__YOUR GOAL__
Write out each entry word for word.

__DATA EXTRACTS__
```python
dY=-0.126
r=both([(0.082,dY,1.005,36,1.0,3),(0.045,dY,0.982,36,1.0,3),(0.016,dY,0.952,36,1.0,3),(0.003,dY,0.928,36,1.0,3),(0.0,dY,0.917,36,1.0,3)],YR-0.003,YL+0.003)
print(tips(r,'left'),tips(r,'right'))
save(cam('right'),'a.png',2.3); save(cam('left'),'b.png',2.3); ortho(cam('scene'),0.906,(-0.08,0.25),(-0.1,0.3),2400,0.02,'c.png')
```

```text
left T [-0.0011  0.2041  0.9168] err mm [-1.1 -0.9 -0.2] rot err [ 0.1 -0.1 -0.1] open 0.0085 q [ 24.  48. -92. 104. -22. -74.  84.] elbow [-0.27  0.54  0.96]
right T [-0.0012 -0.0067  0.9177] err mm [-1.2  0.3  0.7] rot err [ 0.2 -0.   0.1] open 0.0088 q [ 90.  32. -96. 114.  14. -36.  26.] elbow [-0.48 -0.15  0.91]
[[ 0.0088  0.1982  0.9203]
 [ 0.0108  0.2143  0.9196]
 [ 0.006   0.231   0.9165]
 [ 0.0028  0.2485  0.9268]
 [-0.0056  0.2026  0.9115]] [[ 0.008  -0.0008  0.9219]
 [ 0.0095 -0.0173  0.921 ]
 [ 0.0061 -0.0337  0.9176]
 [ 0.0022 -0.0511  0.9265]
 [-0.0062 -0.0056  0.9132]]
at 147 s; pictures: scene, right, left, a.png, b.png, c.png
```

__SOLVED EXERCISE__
```python
dY=-0.126
r=both([(0.082,dY,1.005,36,1.0,3),(0.045,dY,0.982,36,1.0,3),(0.016,dY,0.952,36,1.0,3),(0.003,dY,0.928,36,1.0,3),(0.0,dY,0.917,36,1.0,3)],YR-0.003,YL+0.003)
print(tips(r,'left'),tips(r,'right'))
save(cam('right'),'a.png',2.3); save(cam('left'),'b.png',2.3); ortho(cam('scene'),0.906,(-0.08,0.25),(-0.1,0.3),2400,0.02,'c.png')
```

```text
left T [-0.0011  0.2041  0.9168] err mm [-1.1 -0.9 -0.2] rot err [ 0.1 -0.1 -0.1] open 0.0085 q [ 24.  48. -92. 104. -22. -74.  84.] elbow [-0.27  0.54  0.96]
right T [-0.0012 -0.0067  0.9177] err mm [-1.2  0.3  0.7] rot err [ 0.2 -0.   0.1] open 0.0088 q [ 90.  32. -96. 114.  14. -36.  26.] elbow [-0.48 -0.15  0.91]
[[ 0.0088  0.1982  0.9203]
 [ 0.0108  0.2143  0.9196]
 [ 0.006   0.231   0.9165]
 [ 0.0028  0.2485  0.9268]
 [-0.0056  0.2026  0.9115]] [[ 0.008  -0.0008  0.9219]
 [ 0.0095 -0.0173  0.921 ]
 [ 0.0061 -0.0337  0.9176]
 [ 0.0022 -0.0511  0.9265]
 [-0.0062 -0.0056  0.9132]]
at 147 s; pictures: scene, right, left, a.png, b.png, c.png
```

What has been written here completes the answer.